An obvious question at this juncture is "what next?" Are we going to keep doing the same thing we've been doing? Are we going to keep doing it on a shoestring budget? Do we have plans to expand? And, if so, how?
As it happens, the surprising events of the last few days have served to impel me to answer that question a bit differently than I might have otherwise done. Last Thursday, the Boston Phoenix went under - apparently forever. The collapse of Boston's flagship alternative news weekly has blown a huge hole in the news ecology of this city. And, as is usual in these situations, I don't think that's a good thing at all.
First, because 40 news industry professionals at the Phoenix have just been laid off. Joining tens of thousands of others that have lost their jobs in the news industry nationwide over the last decade. Second, because I think it's a truism that diversity in any news market is a good thing. The more options people have for their local news, the more information they have at their disposal to make good decisions as members of a democratic society.
Third, because Open Media Boston was launched to help fill the "metropolitan news vacuum" in this city, and that vacuum has just expanded dramatically.
Phoenix Editor Carly Carioli hit the nail on the head in this regard in OMB's Friday interview with him, "I can’t imagine what Boston’s going to be like without the Phoenix. I say that as somebody who treasured it long before I worked here. I just think it’s filled such an important role. It’s really putting such a burden on sites like Open Media [Boston]. It’s really going to bring an awful burden to do a lot of the expensive reporting that we were doing. It’s going to have to fall into other hands."

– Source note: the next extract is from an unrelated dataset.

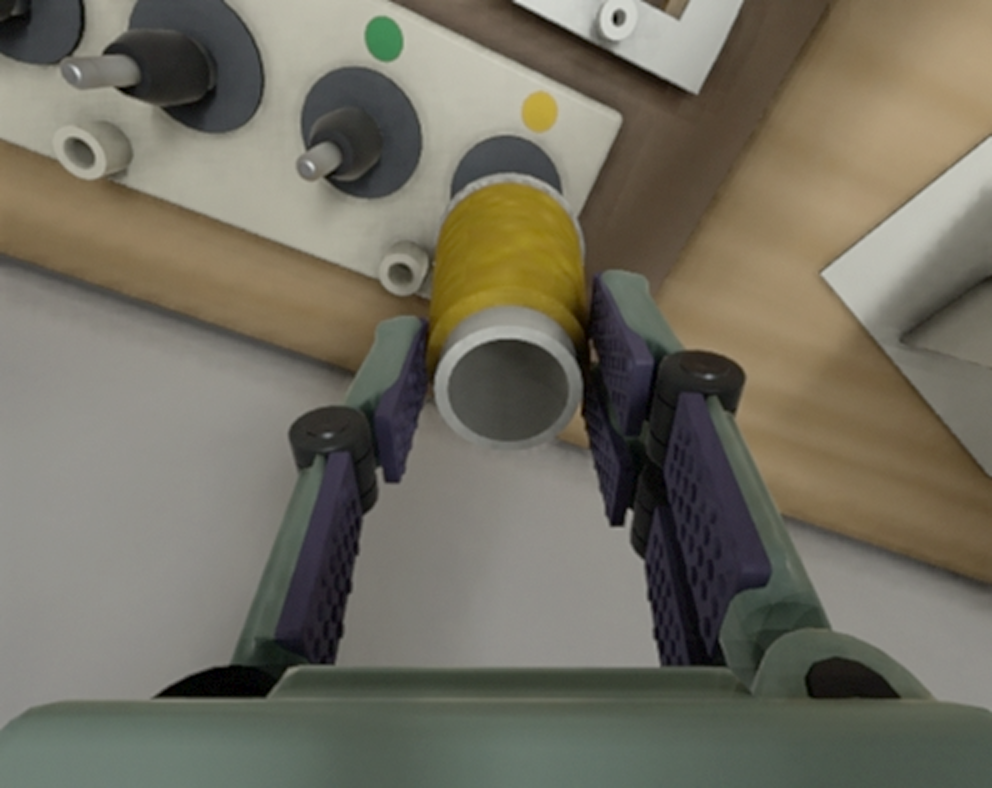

That is exactly right. The loss of The Phoenix is putting a lot of burden on smaller news outlets at this point. Especially those outlets that are serious about the critical role of news publications in the maintenance of a democracy like the United States. At the moment, it is not possible for any smaller publication to step into the Phoenix's shoes. But that could change with the right kind of community support.
For our part, the Open Media Boston staff very much wants to expand to become at least a much larger weekly - or even daily - news outlet. Which is a tall order in this day and age to be sure.
Over the weeks to come, we're going to be putting some thought into how we can do that. Building on what we've learned over our first five years. We'd also like to have some public conversations about how to improve progressive news media in Boston and beyond - and, more to the point, how to build a general interest news media that can cover all the social movements and disenfranchised communities that are increasingly absent in the mainstream media.
Because even if OMB grows, this isn't just about us. There will need to be more collaboration between existing news publications of all sizes to build the kind of robust news ecology that a city the size of Boston needs and deserves. And there will need to be significant input from the neighborhoods and communities we all cover. So we'll certainly keep you all posted about any event we put together.
But for now, we'd just like to extend our condolences to the staff of the Boston Phoenix, and say that we'd like to be able to hire at least some of you in the years to come. We've made it five years. We're growing - if slowly. We're going to try to take Carly's challenge to heart and figure out how to grow faster. The better to serve Boston's need for grassroots news and to create some real jobs for trained journalists, editors and business staff that should be out there doing their thing instead of collecting unemployment and then taking any random gig they can find to make ends meet.
Any Phoenix refugees that just need a place to hang their hat and want to work with us even a bit are cordially invited to do so.
Because, who knows, maybe by working together we can figure out a way to build a new major Boston news weekly out of the ashes of the old one.
The stakes are high. The need is great.